Pendant qu’Ivanov est dans ce lieu de perdition où les humains se montrent tels qu’ils sont : veules, médisants et ne pensant qu’à l’argent, Anna se morfond seule chez elle, entre l’oncle d’Ivanov et le médecin, homme courageux, épris de vérité et de justice – ne serait-ce pas l’image de Tchékhov lui-même ? – qui finit par détester le mari volage. Anna est malade. Anna, comme beaucoup d’êtres à cette époque, souffre de tuberculose. Elle va mourir. Et pendant ce temps, son mari se goberge et boit à s’en rendre ivre. De fait, il ne se goberge pas tant que cela : il s’ennuie. Astuce du metteur en scène qui consiste à faire rire le spectateur en donnant aux personnages des pancartes où sont écrits ces mots : « je m’ennuie », « qu’est-ce que je fous là ? » et pour signifier la seule entente sincère existant en ce lieu, dans les mains de la jeune Sacha : « il s’ennuie ». car elle le voit bien, elle, qu’il n’apprécie guère ces bavards vulgaires et poivrots, et qu’il sort du lot.

Mais un jour, n’en pouvant plus, Anna a voulu sortir de sa prison et s’est faite escorter (par le jeune médecin) jusqu’à la maison des Lebedev, où elle a surpris son mari en train d’embrasser Sacha. Cris de douleur.

Bientôt Anna sera morte (mais, dans la mise en scène de Sivadier, son fantôme continuera d’errer au milieu des personnages vivants).

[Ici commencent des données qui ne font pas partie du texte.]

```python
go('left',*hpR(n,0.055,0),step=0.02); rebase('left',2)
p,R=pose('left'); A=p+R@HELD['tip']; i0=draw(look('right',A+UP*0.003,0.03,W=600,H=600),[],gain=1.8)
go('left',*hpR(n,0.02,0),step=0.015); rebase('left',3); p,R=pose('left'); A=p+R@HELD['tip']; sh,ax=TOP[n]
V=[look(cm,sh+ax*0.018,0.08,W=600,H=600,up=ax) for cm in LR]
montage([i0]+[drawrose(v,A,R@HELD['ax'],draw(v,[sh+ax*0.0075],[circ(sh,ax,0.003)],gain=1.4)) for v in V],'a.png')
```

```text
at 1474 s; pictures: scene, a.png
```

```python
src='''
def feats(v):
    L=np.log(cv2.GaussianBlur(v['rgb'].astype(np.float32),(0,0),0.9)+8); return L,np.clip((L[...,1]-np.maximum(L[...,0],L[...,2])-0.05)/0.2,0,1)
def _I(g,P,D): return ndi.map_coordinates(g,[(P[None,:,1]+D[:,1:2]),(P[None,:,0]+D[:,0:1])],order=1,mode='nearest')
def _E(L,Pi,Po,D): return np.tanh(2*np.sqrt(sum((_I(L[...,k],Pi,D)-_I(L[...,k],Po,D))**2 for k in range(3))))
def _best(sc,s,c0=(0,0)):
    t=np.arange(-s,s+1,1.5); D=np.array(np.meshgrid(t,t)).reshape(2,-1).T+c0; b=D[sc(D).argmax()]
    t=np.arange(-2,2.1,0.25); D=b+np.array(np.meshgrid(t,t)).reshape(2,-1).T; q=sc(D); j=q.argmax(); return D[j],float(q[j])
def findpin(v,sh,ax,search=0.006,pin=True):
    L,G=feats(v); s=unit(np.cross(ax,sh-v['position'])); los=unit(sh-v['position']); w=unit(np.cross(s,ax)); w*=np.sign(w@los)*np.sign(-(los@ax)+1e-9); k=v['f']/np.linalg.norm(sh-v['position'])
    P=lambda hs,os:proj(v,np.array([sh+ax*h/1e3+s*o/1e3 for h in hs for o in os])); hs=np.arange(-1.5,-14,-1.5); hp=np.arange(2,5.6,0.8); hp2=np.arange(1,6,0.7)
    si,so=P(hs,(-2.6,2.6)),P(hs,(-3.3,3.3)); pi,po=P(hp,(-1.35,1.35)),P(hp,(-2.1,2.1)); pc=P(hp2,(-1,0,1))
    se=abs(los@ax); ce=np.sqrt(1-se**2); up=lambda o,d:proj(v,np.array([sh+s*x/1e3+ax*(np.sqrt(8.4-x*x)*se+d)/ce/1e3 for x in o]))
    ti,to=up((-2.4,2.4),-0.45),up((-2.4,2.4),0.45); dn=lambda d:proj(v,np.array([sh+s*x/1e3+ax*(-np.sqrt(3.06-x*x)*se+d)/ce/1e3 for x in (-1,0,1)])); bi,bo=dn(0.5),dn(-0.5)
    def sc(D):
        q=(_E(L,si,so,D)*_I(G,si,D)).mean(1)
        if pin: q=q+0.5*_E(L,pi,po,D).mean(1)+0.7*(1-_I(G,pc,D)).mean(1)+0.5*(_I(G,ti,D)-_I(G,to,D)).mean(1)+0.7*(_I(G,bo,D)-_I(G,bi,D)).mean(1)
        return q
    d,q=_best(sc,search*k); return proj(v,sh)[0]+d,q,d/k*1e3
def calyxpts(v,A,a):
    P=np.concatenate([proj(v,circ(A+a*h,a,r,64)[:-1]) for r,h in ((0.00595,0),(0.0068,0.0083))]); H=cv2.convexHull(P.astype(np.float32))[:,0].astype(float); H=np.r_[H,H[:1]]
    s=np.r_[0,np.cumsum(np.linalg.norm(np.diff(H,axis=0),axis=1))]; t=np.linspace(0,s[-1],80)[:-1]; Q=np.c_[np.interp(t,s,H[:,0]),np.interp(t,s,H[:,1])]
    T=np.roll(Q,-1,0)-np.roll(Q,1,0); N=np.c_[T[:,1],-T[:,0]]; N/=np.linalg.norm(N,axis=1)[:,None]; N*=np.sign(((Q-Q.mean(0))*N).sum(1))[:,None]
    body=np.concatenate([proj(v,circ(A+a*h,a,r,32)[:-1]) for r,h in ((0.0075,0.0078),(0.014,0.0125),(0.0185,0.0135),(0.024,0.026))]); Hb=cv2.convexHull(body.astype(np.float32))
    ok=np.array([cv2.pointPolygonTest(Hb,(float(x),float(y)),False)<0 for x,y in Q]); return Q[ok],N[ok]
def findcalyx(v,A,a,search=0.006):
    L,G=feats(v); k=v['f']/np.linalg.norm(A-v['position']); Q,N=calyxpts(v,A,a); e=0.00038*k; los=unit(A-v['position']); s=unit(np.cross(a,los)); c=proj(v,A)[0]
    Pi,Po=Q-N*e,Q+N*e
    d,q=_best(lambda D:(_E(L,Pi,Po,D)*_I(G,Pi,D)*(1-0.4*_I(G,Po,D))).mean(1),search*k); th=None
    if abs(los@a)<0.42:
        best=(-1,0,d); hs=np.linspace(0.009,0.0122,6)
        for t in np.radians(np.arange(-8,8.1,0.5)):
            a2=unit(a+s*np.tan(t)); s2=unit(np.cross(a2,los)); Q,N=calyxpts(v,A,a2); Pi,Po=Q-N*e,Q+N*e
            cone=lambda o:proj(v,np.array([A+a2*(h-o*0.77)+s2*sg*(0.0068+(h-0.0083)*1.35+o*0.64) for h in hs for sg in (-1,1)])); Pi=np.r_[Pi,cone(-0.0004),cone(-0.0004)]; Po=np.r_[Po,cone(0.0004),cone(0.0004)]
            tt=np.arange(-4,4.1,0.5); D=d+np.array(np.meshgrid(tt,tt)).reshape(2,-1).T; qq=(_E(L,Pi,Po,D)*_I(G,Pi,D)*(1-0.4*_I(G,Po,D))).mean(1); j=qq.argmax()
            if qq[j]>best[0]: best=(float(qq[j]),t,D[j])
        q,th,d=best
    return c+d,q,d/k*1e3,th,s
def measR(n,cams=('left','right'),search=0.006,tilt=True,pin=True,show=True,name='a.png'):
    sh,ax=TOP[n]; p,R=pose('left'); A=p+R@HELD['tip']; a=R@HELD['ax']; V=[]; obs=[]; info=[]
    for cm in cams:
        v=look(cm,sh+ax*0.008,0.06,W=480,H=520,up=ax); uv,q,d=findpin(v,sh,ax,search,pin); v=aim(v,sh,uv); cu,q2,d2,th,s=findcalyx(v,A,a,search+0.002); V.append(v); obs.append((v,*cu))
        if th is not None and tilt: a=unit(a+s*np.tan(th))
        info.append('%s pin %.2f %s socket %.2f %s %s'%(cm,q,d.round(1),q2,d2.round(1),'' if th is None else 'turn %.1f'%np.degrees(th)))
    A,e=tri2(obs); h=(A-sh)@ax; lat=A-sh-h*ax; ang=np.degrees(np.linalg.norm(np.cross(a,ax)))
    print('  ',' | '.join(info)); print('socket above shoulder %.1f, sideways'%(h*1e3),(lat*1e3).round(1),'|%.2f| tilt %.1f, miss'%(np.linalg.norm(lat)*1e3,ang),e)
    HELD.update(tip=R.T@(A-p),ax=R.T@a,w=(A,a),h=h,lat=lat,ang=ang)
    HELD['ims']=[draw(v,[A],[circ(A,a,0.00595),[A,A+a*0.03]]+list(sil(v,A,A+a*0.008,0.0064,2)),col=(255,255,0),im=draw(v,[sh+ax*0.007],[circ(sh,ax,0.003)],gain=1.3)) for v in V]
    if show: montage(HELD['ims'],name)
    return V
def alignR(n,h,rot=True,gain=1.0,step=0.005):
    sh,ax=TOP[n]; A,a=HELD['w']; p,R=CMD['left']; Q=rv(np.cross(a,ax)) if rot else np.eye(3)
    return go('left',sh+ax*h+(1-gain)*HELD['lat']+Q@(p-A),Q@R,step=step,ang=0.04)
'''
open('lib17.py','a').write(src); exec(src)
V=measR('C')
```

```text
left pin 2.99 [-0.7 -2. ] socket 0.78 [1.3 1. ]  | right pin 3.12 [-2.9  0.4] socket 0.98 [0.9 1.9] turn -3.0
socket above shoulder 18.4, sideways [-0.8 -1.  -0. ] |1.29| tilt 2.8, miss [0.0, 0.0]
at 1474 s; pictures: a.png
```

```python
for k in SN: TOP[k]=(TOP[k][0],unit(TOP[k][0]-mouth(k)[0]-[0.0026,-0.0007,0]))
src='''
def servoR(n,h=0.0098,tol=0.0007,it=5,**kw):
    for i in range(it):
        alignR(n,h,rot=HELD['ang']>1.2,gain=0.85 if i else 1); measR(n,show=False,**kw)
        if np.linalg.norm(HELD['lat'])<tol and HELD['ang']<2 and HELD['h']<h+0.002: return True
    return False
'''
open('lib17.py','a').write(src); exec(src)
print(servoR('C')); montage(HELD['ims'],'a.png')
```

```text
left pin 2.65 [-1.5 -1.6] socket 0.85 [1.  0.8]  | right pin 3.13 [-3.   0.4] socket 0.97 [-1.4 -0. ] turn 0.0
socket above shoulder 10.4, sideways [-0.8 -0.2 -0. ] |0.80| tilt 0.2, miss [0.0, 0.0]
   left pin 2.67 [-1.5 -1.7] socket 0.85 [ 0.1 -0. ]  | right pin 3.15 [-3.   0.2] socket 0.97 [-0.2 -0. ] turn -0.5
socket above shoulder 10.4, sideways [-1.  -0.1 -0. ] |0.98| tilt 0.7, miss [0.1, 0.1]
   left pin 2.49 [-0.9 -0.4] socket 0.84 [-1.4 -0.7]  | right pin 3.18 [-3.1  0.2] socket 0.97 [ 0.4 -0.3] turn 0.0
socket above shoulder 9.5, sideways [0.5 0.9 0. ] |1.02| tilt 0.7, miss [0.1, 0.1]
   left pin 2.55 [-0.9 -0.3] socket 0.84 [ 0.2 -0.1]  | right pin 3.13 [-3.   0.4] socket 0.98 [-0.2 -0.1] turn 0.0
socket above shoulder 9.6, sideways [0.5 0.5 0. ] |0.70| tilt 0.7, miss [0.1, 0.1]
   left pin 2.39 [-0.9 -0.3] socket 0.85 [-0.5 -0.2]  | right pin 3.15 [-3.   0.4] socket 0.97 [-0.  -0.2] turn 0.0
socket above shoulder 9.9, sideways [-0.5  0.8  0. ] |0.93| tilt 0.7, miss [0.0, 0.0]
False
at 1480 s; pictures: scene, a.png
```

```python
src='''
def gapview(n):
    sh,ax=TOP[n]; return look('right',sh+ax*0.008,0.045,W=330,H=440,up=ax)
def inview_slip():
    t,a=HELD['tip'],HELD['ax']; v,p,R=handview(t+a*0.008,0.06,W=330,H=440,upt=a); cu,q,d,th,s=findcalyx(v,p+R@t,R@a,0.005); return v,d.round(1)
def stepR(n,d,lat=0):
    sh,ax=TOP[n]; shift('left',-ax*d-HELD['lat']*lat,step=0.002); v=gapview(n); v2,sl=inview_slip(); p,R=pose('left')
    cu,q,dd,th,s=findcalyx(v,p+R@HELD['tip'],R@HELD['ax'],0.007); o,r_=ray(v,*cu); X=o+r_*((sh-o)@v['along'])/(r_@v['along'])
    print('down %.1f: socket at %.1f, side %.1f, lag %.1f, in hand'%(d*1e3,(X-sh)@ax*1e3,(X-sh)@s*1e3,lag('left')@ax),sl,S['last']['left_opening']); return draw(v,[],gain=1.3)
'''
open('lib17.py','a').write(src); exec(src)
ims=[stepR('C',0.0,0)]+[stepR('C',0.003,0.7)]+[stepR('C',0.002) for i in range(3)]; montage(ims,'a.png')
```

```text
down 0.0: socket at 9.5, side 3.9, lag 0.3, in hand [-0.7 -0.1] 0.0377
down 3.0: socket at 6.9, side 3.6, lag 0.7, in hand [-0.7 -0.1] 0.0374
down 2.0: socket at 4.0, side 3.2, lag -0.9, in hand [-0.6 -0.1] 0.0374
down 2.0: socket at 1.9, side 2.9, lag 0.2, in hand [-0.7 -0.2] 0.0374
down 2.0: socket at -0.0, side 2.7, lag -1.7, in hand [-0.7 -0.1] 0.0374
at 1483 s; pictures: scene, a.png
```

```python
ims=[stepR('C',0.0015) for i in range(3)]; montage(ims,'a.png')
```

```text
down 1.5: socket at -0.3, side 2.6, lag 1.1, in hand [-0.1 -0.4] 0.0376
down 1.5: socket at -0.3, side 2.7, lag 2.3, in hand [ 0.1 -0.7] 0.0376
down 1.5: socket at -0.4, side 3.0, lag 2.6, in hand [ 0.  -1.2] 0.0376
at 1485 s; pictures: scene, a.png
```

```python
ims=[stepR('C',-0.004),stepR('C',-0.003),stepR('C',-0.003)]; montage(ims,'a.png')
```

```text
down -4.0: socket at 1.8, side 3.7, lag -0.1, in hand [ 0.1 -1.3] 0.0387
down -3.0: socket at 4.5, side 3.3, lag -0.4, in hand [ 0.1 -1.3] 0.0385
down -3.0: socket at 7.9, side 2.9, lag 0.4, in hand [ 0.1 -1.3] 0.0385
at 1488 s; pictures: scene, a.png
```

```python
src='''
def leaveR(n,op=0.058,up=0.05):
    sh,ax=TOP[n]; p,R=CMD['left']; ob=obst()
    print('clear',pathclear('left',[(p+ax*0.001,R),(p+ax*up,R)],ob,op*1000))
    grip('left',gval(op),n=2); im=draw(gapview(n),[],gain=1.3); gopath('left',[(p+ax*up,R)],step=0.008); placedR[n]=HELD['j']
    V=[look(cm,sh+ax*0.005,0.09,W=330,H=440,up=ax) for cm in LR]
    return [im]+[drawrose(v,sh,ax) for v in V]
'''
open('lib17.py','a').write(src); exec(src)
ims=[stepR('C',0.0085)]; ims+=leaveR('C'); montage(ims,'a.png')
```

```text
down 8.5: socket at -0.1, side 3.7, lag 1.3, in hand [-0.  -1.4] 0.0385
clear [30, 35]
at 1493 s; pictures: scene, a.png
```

Et Ivanov pourra épouser Sacha bien qu’il sache que tout recommencera avec elle comme ce fut le cas avec Anna : il ne l’aimera plus au bout d’un certain temps – probablement pour les mêmes raisons – et déjà d’ailleurs il ne l’aime plus. Et Sacha non plus d’ailleurs ne semble plus guère l’aimer. Mais elle songe surtout à le sauver, forte de son plaidoyer pour « l’amour actif » : « Il y a beaucoup de chose que les hommes ne comprennent pas. Une jeune fille préfère toujours un homme malchanceux à un heureux, parce qu’elle préfère toujours un amour actif… Tu comprends ? ». Et puis ce qui est dit est dit, on sent souvent cela chez Tchékhov : l’acceptation de la trajectoire empruntée jusqu’à son terme, le refus de se regarder en face, et de se dire qu’on va enfin faire ce qui est en accord avec soi-même. A moins que, tout bonnement, on ne soit conscient qu’adopter ce genre d’attitude conduirait trop loin, serait impossible, conduirait au scandale, au drame social. Comme le souligne Jacques Rancière dans son petit livre sur Tchékhov : les héros tchékhoviens aspirent à une vie nouvelle, ils la sentent à portée de main, il suffirait de si peu pour l’atteindre, mais au dernier moment, la plupart du temps, l’effort qu’il faudrait s’avère trop grand. Ils sont, selon l’image développée par le théoricien Moishe Postone, arrimés à une « machine de discipline », laquelle leur laisse à chaque tour une chance de s’échapper, mais cette chance n’est pas prise. Ou alors par le moyen du rêve.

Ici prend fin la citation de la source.